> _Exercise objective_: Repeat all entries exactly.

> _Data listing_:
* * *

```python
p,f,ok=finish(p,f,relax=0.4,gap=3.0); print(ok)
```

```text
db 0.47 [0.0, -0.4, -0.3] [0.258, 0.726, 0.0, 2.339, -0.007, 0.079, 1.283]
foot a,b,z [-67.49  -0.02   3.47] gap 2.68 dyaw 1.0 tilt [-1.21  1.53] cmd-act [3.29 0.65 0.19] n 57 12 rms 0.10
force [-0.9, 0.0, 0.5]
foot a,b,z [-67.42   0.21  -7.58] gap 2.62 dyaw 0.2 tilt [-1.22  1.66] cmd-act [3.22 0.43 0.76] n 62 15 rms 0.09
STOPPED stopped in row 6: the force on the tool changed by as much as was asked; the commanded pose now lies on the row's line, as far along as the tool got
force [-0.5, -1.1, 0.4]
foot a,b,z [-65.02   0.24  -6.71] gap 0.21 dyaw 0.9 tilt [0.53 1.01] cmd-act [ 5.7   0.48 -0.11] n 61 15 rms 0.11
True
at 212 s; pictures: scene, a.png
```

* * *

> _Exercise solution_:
```python
p,f,ok=finish(p,f,relax=0.4,gap=3.0); print(ok)
```

```text
db 0.47 [0.0, -0.4, -0.3] [0.258, 0.726, 0.0, 2.339, -0.007, 0.079, 1.283]
foot a,b,z [-67.49  -0.02   3.47] gap 2.68 dyaw 1.0 tilt [-1.21  1.53] cmd-act [3.29 0.65 0.19] n 57 12 rms 0.10
force [-0.9, 0.0, 0.5]
foot a,b,z [-67.42   0.21  -7.58] gap 2.62 dyaw 0.2 tilt [-1.22  1.66] cmd-act [3.22 0.43 0.76] n 62 15 rms 0.09
STOPPED stopped in row 6: the force on the tool changed by as much as was asked; the commanded pose now lies on the row's line, as far along as the tool got
force [-0.5, -1.1, 0.4]
foot a,b,z [-65.02   0.24  -6.71] gap 0.21 dyaw 0.9 tilt [0.53 1.01] cmd-act [ 5.7   0.48 -0.11] n 61 15 rms 0.11
True
at 212 s; pictures: scene, a.png
```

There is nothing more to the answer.